Haïti débat / Le comportement des acteurs politiques en Haïti : Nous devons passer du stade de caïds au stade de chefs d’État et d’hommes politiques, lance Michel Soukar
Depuis les événements du 7 février dernier, le néologisme « Pays Lock », introduit pour porter le président de la République à la démission, s’installe dans le discours haïtien. Attaché farouchement à son quinquennat, le chef de l’État n’a, jusqu’à date, pas lâché prise. En vue de miner la résilience de Jovenel Moise, une nouvelle méthode, un nouveau moyen de lutte, une toute autre expression a vu le jour dans le milieu haïtien. De pays lock, nous sommes passés maintenant à la formule « Pays zippé ». Les protagonistes ont adopté cette mesure pour en finir avec la résistance féroce du président, en ignorant la grande souffrance qu’endure la population.
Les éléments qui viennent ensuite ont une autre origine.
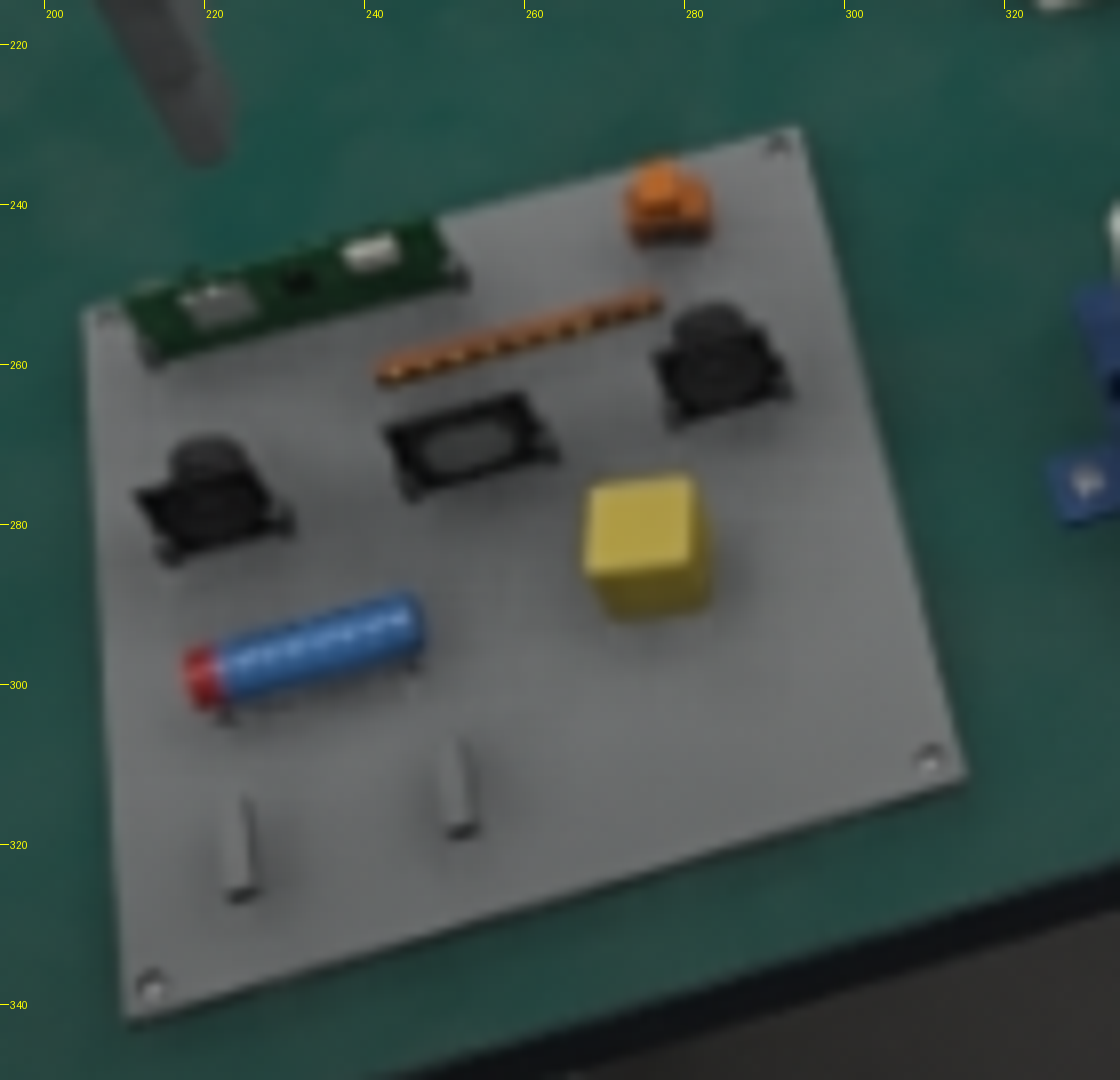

Devant ce constat regrettable, l’historien haitien Michel Soukar a souligné l’échec de la classe politique haïtienne. Autant que les politiciens traditionnels haïtiens, pour le professeur, cette situation de crise, qui règne dans le pays depuis tantôt un an, témoigne du fiasco de la communauté internationale en Haïti qui ne l’a pas su stabiliser durant plus de dix ans avec la MINUSTAH et qui vient de nous envoyer une nouvelle mission en catimini, le BINUH, le 16 octobre dernier.
Michel Soukar a dressé un tableau embrumé de la situation politique du pays qui se répercute comme un tentacule sur toutes les sphères de la vie nationale. Le sénior journaliste a censuré le comportement des acteurs haïtiens tout en nous proposant des recommandations, lors de la retransmission de l’émission Haïti débat du mardi 29 octobre 2019.
Le président a perdu toute sa légitimité. Il a perdu le contrôle de l’ensemble du territoire national. La population se désolidarise largement avec lui. De son côté, l’opposition institutionnelle est divisée. Elle n’a pas un discours probant au même titre que le chef de l’État. Les leaders ne sont pas crédibles. Leur incrédibilité créé un grand vide sur l’échiquier politique. C’est ce qui explique la présence, jusqu’à nos jours, de Jovenel Moise sur le pouvoir.
Le pays se soumet à la loi de la jungle. L’opposition institutionnelle sans projet, sans crédit ne peut conquérir le pouvoir. En dépit de tout, nous avons encore de l’opportunité pour trouver une solution à l’haïtienne.
L’international, pour sa part, laisserait la situation se dégénère jusqu’à son irréversibilité pour nous imposer sa propre solution. Nous sommes à 1 heure 40 de Miami. Les terroristes vivent de l’instabilité. Ils peuvent profiter de cette situation en Haïti pour s’infiltrer aux États-Unis. Si la situation perdure, les américains vont débarquer. Mais ils ne vont pas débarquer de la même manière qu’en 1915.
Nous n’allons pas sortir dans le carcan dans lequel nous nous trouvons aujourd’hui avec un idéal dessalinien, mais de préférence louverturien. Le moment n’est pas dessalinien, mais louverturien. Nous devons adopter la méthode de Toussaint Louverture, non pas celle de Dessalines. Nous devons nous sortir du stade de chefs de bande pour devenir des chefs d’État, des hommes politiques. La politique ne consiste pas à laminer un pays mais à l’organiser de façon à ce que l’on puisse permettre au peuple de devenir heureux. La politique, c’est d’apprendre à son peuple à vivre ensemble. Elle doit cesser d’anéantir le pays.
De même que Jovenel Moise, les protagonistes de l’opposition se comportent en caïd. Ils ne visent que leurs intérêts personnels ou du moins de leur groupe. Si nous continuons de maintenir ce genre de comportement, nous allons tout droit vers un chaos généralisé. Dans les situations de chaos généralisé, c’est le fanatisme qui prévaut.
Nous devons construire le pays. On n’arrivera pas à le construire sans le savoir, la science et l’avoir. Il ne peut y avoir de progrès sans le savoir. Nous n’avons qu’un héritage. Il s’appelle Haïti. Nous devons cesser de la détruire en ne protégeant que nos intérêts mesquins. On ne fait pas de la politique pour soi, mais pour les enfants et la postérité. Nous devons apporter une nouvelle vision sur la scène pour le bonheur du pays. Haïti était un pays de référence. Nous étions le pays du droit de l’homme. « Voilà pourquoi je ne me suis pas accordé à Jovenel Moise quand il s’était associé aux américains contre le Venezuela », s’est indigné Michel Soukar.